Why couldn’t people just be who they were, womanizers, drinkers, liars, manipulators, instead of pretending around it all, hiding the secrets like dirty laundry stuffed under a bed, and then dying, so the grieving got whammed with two losses; the flesh and blood bodies and the images they thought they knew.
Charlie should have told him he had something on the side. Harry would have understood; Gloria was a pathetic piece of flesh and bone, a real martyr, served up super-size. How much pain and self-pity should a man have to take? Charlie should’ve gotten rid of her years ago. So what if she was Christine’s mother? No woman would’ve pulled that clinging crap on Harry. He’d never get married. Marriage was nothing but a primitive form of torture; women strapping their hands around a guy’s balls and yanking. Move too far to the left, yank, one extra step to the right, yank. Breathe too hard, yank, not hard enough, yank, breathe at all, yank, yank, yank!
So, what was he going to tell Christine? He didn’t like being left to clean up messes, he wasn’t good at them. Creating the mess, now that was his specialty; trash it and duck out, move on to the next catastrophe. Nobody ever expected him to stay around, and certainly not to figure a way out of something like this. Hell, no. But Christine was the one decent human being in this screwed up world.

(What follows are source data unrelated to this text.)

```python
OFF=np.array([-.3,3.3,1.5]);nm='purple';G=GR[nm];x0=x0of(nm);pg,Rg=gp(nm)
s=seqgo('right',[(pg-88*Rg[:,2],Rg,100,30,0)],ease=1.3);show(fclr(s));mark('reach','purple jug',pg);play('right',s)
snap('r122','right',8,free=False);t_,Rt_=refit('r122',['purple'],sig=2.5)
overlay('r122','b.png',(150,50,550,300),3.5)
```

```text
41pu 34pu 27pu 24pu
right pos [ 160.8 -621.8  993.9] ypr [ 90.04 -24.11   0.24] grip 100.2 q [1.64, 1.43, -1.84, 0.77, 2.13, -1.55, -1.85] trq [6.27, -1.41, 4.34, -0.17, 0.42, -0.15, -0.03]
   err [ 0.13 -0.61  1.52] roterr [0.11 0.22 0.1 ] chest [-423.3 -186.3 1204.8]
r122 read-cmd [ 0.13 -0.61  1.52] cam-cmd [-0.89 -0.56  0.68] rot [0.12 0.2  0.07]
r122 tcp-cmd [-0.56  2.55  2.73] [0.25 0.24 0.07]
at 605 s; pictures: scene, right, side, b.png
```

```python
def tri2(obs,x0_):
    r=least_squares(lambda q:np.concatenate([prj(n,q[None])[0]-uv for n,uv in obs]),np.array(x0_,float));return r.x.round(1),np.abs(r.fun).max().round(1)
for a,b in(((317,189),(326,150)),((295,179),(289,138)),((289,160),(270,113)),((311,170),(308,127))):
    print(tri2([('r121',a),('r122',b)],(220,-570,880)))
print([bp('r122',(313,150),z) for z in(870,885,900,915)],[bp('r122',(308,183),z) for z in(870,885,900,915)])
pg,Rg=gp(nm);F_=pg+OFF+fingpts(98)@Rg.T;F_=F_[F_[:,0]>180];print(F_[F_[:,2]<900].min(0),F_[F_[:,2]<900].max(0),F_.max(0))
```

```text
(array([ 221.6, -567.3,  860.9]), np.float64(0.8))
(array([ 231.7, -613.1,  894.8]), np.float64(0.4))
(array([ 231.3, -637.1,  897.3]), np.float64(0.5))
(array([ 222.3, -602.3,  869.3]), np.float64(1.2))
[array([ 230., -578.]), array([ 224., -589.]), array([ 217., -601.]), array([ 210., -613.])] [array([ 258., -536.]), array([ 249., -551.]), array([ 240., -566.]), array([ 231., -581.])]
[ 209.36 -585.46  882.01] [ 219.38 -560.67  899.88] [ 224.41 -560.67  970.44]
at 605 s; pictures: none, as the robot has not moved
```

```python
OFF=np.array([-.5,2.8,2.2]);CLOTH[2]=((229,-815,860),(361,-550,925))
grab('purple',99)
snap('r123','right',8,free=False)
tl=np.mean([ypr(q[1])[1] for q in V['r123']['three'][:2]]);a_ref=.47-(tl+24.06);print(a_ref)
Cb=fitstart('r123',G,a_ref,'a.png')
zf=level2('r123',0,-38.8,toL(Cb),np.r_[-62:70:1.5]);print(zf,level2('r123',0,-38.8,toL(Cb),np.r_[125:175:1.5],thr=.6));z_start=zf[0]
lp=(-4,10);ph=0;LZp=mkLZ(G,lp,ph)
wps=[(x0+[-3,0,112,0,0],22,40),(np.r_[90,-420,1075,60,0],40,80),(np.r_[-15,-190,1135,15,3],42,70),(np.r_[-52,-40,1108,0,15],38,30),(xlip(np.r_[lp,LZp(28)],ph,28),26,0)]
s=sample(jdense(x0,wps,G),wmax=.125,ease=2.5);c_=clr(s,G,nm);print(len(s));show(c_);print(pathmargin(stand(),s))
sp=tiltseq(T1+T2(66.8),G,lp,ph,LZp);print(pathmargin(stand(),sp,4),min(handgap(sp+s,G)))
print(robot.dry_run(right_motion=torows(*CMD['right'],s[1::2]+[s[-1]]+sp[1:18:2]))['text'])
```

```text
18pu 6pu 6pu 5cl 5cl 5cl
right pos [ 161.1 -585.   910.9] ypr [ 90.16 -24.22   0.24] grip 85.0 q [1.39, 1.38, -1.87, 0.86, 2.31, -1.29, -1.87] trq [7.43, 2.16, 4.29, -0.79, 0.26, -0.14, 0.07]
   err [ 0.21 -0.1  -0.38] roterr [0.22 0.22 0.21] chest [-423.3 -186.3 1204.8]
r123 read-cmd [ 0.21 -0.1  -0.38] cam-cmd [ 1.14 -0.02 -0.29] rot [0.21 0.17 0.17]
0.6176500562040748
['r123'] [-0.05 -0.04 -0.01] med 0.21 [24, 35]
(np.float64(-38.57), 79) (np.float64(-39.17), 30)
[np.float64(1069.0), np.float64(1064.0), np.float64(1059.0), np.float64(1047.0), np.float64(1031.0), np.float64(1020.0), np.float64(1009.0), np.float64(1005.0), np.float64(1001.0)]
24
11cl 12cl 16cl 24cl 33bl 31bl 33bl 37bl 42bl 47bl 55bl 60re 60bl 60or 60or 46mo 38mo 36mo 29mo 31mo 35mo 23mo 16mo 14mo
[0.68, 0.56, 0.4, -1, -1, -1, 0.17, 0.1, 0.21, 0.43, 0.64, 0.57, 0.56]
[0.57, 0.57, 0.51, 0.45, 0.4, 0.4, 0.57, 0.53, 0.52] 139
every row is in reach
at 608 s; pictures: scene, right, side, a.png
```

Should he lie and buy a little time, maybe make her think this Desantro woman was some do-gooder out to save the world or some other bullshit?
“Uncle Harry?” Christine slid into the booth beside him. “Are you all right?”
“Just thinking.” He eyed the drinks on the table. “I must be thinking way too hard if I didn’t see the waitress bring these drinks.” He let out a half-hearted laugh, picked up his scotch and swallowed.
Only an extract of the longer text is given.